AFAIK the retail side in Canada is also making significant profits. Those could be removed or significantly reduced from the prices of a public grocery store. This would decrease prices in the short term. The oligopoly could then increase their distribution side profit margins, forcing the public stores to increase prices. This would make a very strong case for the comprehensive public solution that also tackles distribution. If you tackle just distribution, there's nothing discouraging the retail side of the oligopoly from cranking up their profit margins immediately. In effect, retail prices wouldn't increase, but the oligopolies would absorb the decreased distribution price difference. Then they'd get their politicians to say - see gov't wasted billions on this scheme and nothing changed, time to scrap the public distribution company. Ideally a public option should tackle both retail and distribution in one go in order to realize lower prices curbing the oligopoly's ability to prevent that via the distribution or retail sides.

E: I guess the oligopoly could instantly increase distribution margins in the first scenario too. Independent grocers would probably scream, but I don't know if that would be a significant impediment. I think it would be more difficult for the oligopoly to instantly stop any price decrease due to retail profit elimination, but I'm not certain lower prices would hold long enough for the public to take notice and oppose the inevitable calls for dismantling public distribution. So yeah, a public option would most likely have to have public distribution to succeed.

[–] cyborganism@piefed.ca 4 points 2 days ago (1 children)

Ever heard of a co-op? They usually deal directly with the providers. No middlemen.

[–] barfplanet@lemmy.world 1 points 2 days ago (1 children)

I've worked with co-ops both on the retail grocery side and ag aggregator side, and the traditional supply chain is similar. The ag co-ops serve as a middleman, and the retail grocery will usually deal with a distributor.

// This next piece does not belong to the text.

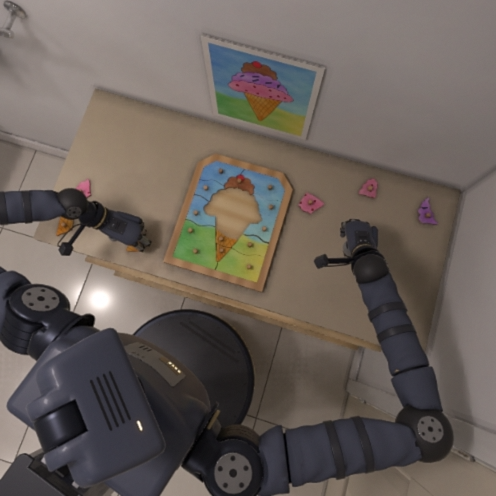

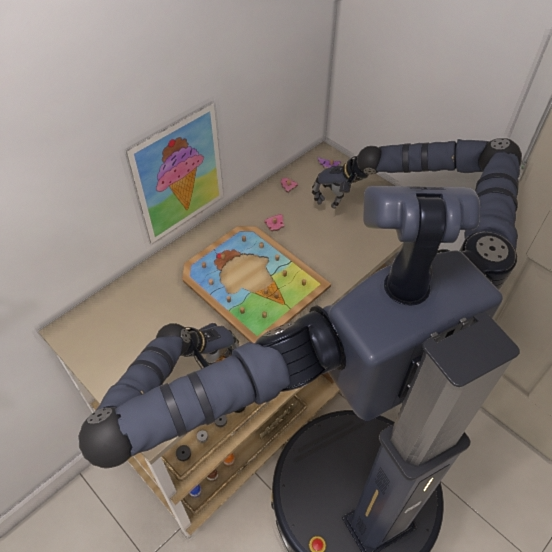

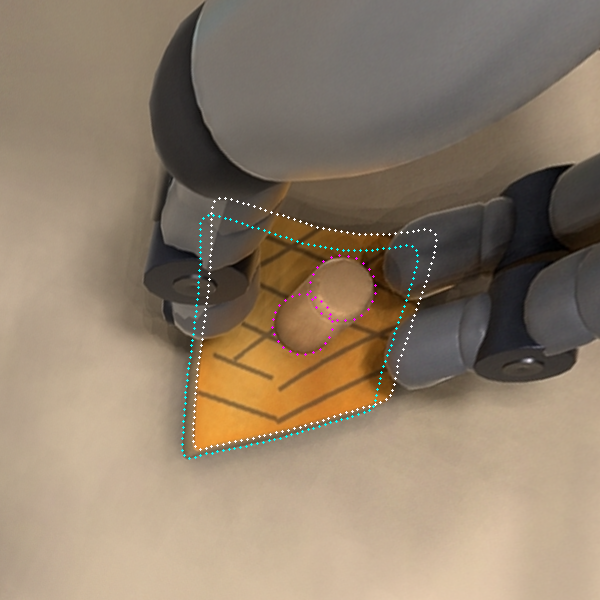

The grocery co-op had way more direct accounts (hundreds) than a traditional grocery, but that was mostly for smaller company specialty goods. The vast majority of the product moving off the shelves was bought from one of two big distributors.

[–] socialsecurity@piefed.social 1 points 1 day ago

Not sure why you got down voted buts the current supply chain.

Not sure how it would change since they are already taxing people on food but it would need to be cheaper than the grocery store.

[–] MudMan@fedia.io 3 points 3 days ago

Seriously. Owning the logistics and distribution would do more, probably. And even then not for everything. You have to assume for anything manufactured the cost would get shifted around.

Frankly, the biggest difference I see around me is living in a place where the producers get direct access to customers AND where foot traffic is king. I've gone back and forth from rural to urban living spaces and here in the rural area I am now the big game changer is you walk up to a market and buy from fishmongers that bought fresh fish directly at auction and grocers that got a lot of the produce directly from the producer/farmer. And then there's enough people around in a small enough space that you can go to a supermarket for the packaged product and to a market/grocer for the fresh or specialty product.

The model where people drive to a shop and expect to find everything in the same place is a nightmare for pricing on both ends of things.